My relationship with Sri Lanka is now, I'm embarrassed to say, almost 29 years long. I first went to Sri Lanka in 1980. Much has happened since then.
Currently, I'm a professor of peace and conflict studies at Saint Paul's University. Over the last 15 years I've gone back and forth to Sri Lanka, and in the last five years, probably three or four times a year. I go back to undertake a variety of different types of policy-focused research. I work with different international development organizations, as well as bilateral organizations.
I will keep it short.
It is not worth our while for me to repeat some of the excellent reporting that has been done on Sri Lanka. So I will refer you to a number of reports that I've been reading over the last six months. The first is the Human Rights Watch report, War on the Displaced, which is very detailed and empirical, and generates, I think, a very useful set of recommendations worth our attention.
The second two documents that I think are worth reading, if you haven't already done so, are from the Human Rights Council, first, the report of the special rapporteur on torture and other cruel, inhuman, and degrading treatment and punishment. That was published in February 2008. The Human Rights Watch report was published very recently, in February 2009. And the second, and the last, official document I'll refer you to is the report of the representative of the secretary-general on the human rights of internally displaced persons.
I think empirically, and having sat through the presentations by the Red Cross, you should have a fairly clear idea of where the situation is right now on the ground. It's very fluid.
My starting point is to sketch out a little bit of the context, as I see it right now, in terms of Canada and other international actors trying to effect positive change on the ground for the protections of civilians and the protection and promotion of human rights.

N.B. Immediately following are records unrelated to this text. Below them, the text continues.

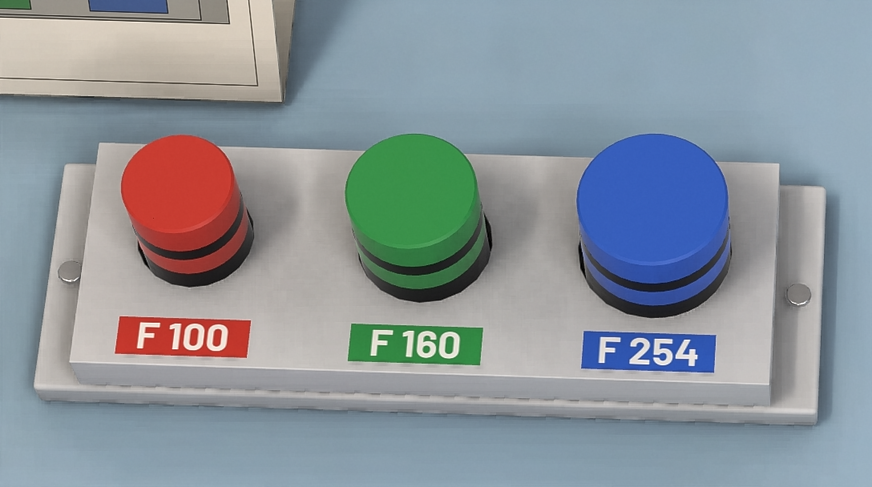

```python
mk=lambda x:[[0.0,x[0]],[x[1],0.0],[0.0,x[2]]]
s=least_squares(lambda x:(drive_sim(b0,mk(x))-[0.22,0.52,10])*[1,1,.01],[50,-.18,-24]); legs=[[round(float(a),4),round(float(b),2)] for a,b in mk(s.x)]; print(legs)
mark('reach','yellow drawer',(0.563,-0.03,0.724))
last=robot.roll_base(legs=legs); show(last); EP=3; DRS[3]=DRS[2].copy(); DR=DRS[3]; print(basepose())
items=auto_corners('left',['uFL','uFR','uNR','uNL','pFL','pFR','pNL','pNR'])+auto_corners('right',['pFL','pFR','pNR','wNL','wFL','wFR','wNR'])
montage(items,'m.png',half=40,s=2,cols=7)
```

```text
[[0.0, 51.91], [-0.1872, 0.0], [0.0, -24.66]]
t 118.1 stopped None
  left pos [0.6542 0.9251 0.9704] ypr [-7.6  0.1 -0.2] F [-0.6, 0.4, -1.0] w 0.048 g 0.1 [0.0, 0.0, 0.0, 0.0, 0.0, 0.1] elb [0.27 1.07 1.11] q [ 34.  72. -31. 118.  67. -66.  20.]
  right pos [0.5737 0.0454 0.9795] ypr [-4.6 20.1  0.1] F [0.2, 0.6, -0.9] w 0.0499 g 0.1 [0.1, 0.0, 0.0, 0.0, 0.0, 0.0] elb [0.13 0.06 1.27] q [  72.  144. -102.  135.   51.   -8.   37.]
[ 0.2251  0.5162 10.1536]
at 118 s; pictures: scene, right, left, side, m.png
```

First of all, I have to say that over the span of the last 29 years, I haven't seen the situation in Sri Lanka quite as dismal as it is today, in terms of the levels of disappearances, systematic human rights abuses, and a regime that has rabid antipathies towards the international community. We're seeing international organizations' development workers thrown out of the country, we're seeing international NGOs accused unfairly of having LTTE sympathies, we're seeing the killing of NGO workers on the ground, and certainly we're seeing the blocking of access by the media and humanitarian assistance to areas in the north and the east.
One of the very important contextual factors we have to keep in mind as we think through what the various roles Canada might play in Sri Lanka is something that I started seeing develop in Sri Lanka over the last two years, which is that ODA does not have the political leverage it used to have. It used to be that overseas development assistance could be used conditionally to effect the incentives and disincentives of decision-makers in Sri Lanka, and we saw that in their change of Sri Lankan policy in 1990.

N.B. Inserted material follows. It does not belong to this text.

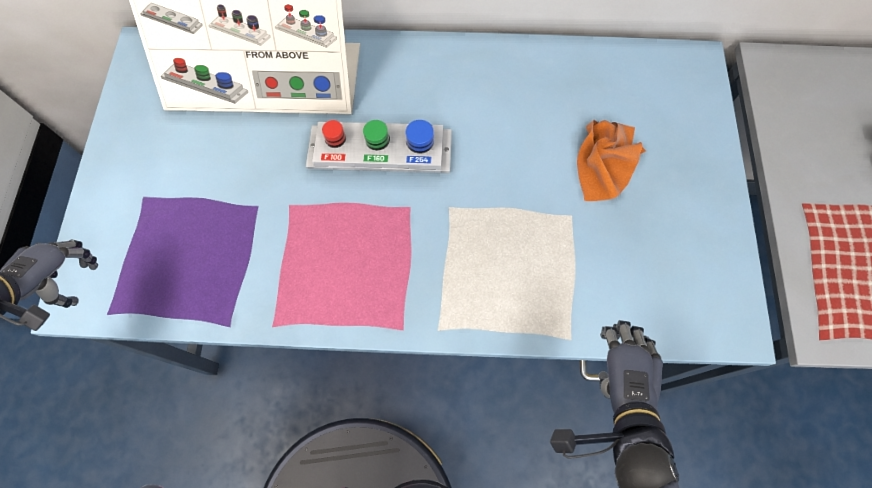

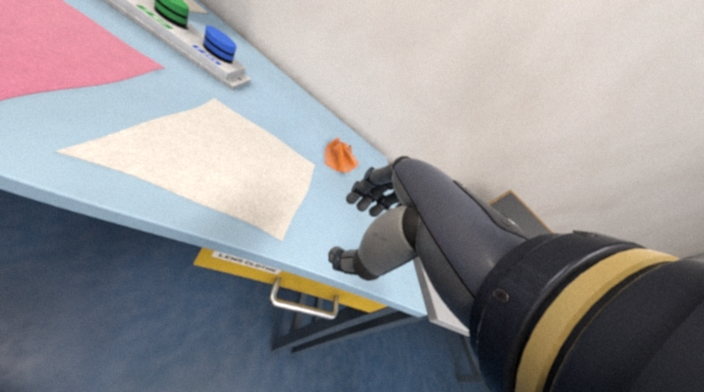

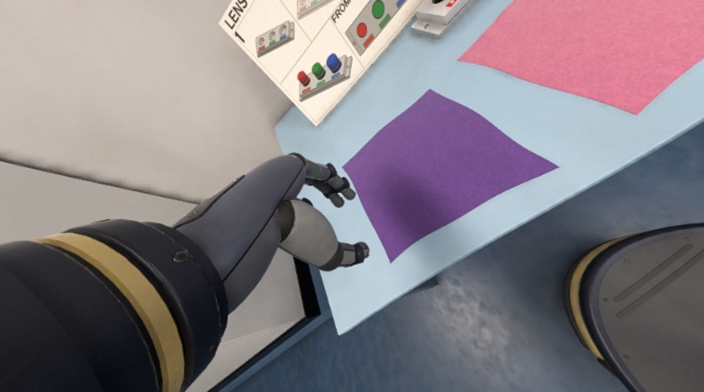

Here, however, what we see is a regime that doesn't care about overseas development assistance, or puts a lower priority on it because it sees the much larger quantity of resources coming into the country through remittances. It also sees investments coming from East Asia, to the point where overseas development assistance no longer has the leverage it once had.

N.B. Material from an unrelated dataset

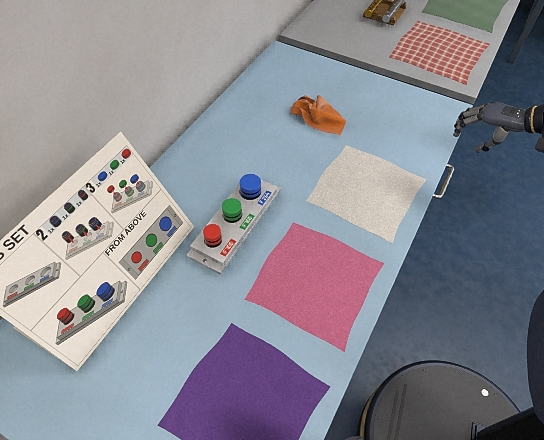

I think the suggestion by Professor Tepper that there is a need to demarcate development aid to ensure it goes directly to the Tamil people is a very good one. In fact, all development assistance that goes to Sri Lanka should be assessed on whether or not it contributes to bringing communities together or pushing them apart.
We all had stories 25 years ago about the way a project might affect the environment or gender relations. Today, we have various stories of the way overseas development assistance, tsunami assistance, contributed directly to the war-fighting capacities on either side, but we don't have the means, or we're just developing the means, to evaluate our development assistance through a peace- and conflict-sensitive lens. So one of the most important possibilities that opens itself up is to look not just at the overtly political role Canada might play in Sri Lanka, but to look at the ways in which our humanitarian and development assistance could help to bring communities together. I have many examples from Sri Lanka, on the ground, that might illustrate that point, but I do want to stop there and open the floor to questions.